Toyota tropieza en China: cuando se acaban las ayudas, se acaba la fiesta

Si pensabas que Toyota era invencible, noviembre de 2025 llegó para recordarnos que hasta los gigantes pueden tropezar. La compañía japonesa, que lleva cinco años consecutivos como líder mundial de ventas, vio caer tanto su producción como sus ventas el mes pasado. ¿El culpable? China, ese mercado enorme que cuando estornuda hace temblar a medio planeta automotriz.

Adiós subsidios, adiós ventas

La historia es simple pero dolorosa: China decidió cortar el grifo de los subsidios para vehículos eléctricos y eficientes en combustible. Y claro, cuando desaparecen las ayuditas del gobierno, los consumidores se lo piensan dos veces antes de comprar. Toyota, que dependía en parte de esos incentivos para mantener sus números en verde, sintió el golpe de lleno.

Lo irónico es que justo un mes antes, en octubre, China había batido récords con 1,715 millones de unidades de vehículos de nueva energía vendidas, superando el 50% del mercado total. Las exportaciones de NEV chinos también explotaron con 256.000 unidades, casi el doble que el año anterior. Pero esa fiesta, al parecer, era principalmente para los locales.

BYD y compañía: los nuevos reyes del baile

Mientras Toyota sufría, las marcas chinas como BYD estaban literalmente sacando el champán. Con precios que hacen llorar de alegría a cualquier cartera (el BYD Seagull cuesta menos de 10.000 euros en China), y lanzamientos de modelos más rápidos que un TikTok viral, los fabricantes locales están arrasando.

BYD vendió más de 19.700 unidades en Europa hasta noviembre de 2025, con modelos como el Dolphin Surf y el Seal U ganando terreno rápidamente. La fórmula china es clara: coches baratos, tecnología avanzada incluida de serie, y producción masiva. Toyota, acostumbrada a ciclos de desarrollo de hasta 10 años, está descubriendo que en el mundo NEV la velocidad importa tanto como la calidad.

Toyota no se rinde (todavía)

Pese al tropezón chino, Toyota no está exactamente en crisis existencial. La compañía vendió 11 millones de unidades en 2024 y mantiene su corona mundial, aunque con una caída global del 3,7%. Sus híbridos siguen siendo estrellas: 4,14 millones vendidos en 2025, un 21,1% más que antes.

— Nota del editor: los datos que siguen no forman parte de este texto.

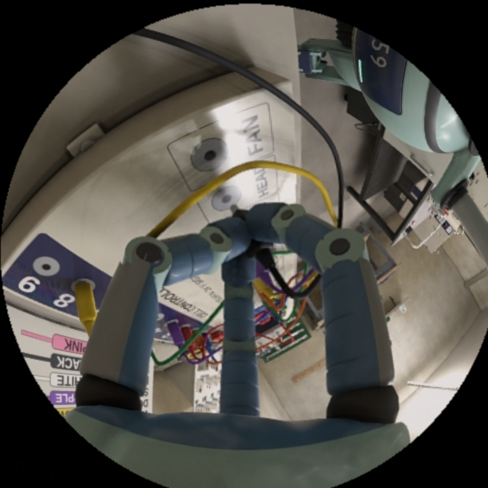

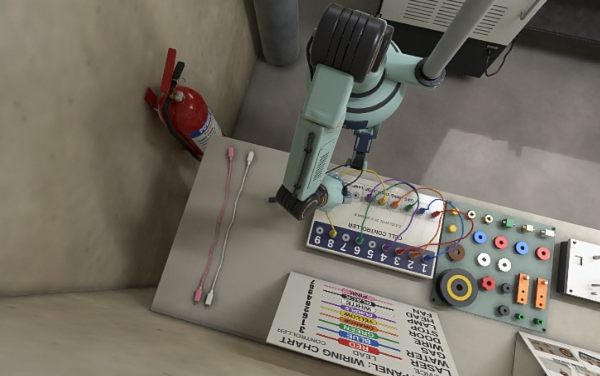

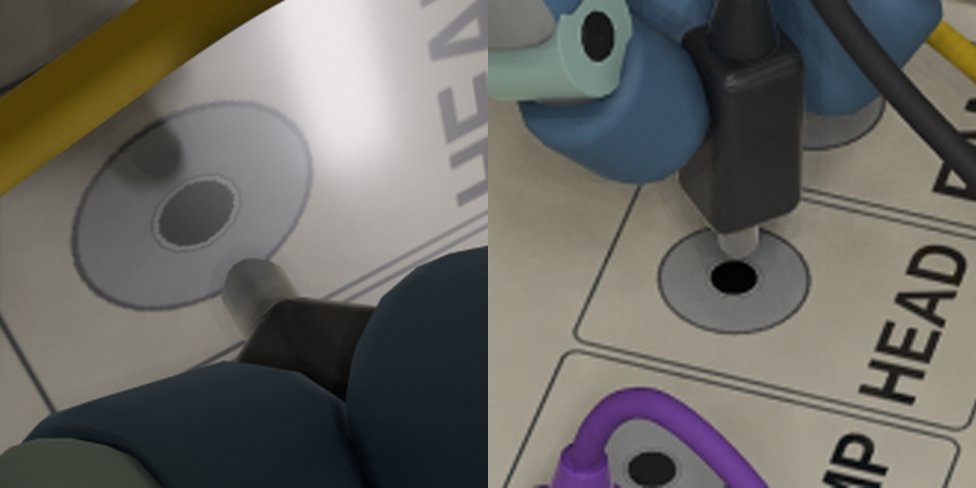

En Norteamérica los híbridos crecieron un 48,1%, en Europa un 9,5%, y en Asia (incluyendo la complicada China) un 32,6% en vehículos electrificados. Toyota ajustó al alza sus previsiones anuales esperando 3,4 billones de yenes en ingresos operativos. No está mal para alguien que acaba de tropezar, ¿verdad?

La estrategia Kaizen vs. la velocidad china

Toyota apuesta por su tradicional filosofía Kaizen: mejora continua, desarrollo pausado, actualizaciones remotas cuando sea necesario. El problema es que su apuesta por vehículos eléctricos puros, como el bZ4X, resultó ser más bien un bZ4Fracaso por su precio elevado y consumo poco convincente.

Mientras tanto, BYD lanza modelos nuevos antes de que puedas decir «electromovilidad» tres veces seguidas, todos con sistemas avanzados de conducción incluidos. En España, por ejemplo, Toyota Proace lideró las ventas electrificadas en noviembre con 362 unidades, pero modelos PHEV como el Volkswagen Caddy le pisaban los talones con 208 unidades.

¿Qué viene después?

La caída de noviembre es una señal de alarma, no una sentencia de muerte. Toyota tiene músculo financiero, experiencia de sobra y una red global envidiable. Pero China ha dejado claro que los subsidios gubernamentales pueden cambiar el juego de la noche a la mañana, y que las marcas locales tienen ventaja de casa.

La pregunta del millón es si Toyota podrá acelerar su transición eléctrica sin perder esa calidad y fiabilidad que la hizo famosa. Porque en el mundo de los NEV, llegar tarde a la fiesta significa encontrarte con que BYD ya se comió toda la tarta.

Mientras tanto, el resto del mundo observa con atención. Si Toyota, con todo su poderío, puede tropezar en China por la eliminación de subsidios, ¿qué pasará con otras marcas cuando los gobiernos europeos o americanos decidan apretar el cinturón con sus propios incentivos verdes?

La respuesta la tendremos en los próximos meses. Por ahora, Toyota tiene tarea: recuperar China, acelerar su juego eléctrico y demostrar que este tropezón fue solo eso, un pequeño bache en el camino hacia la electromovilidad. O como dirían en japonés: ganbarimasu (hagamos nuestro mejor esfuerzo). Lo van a necesitar.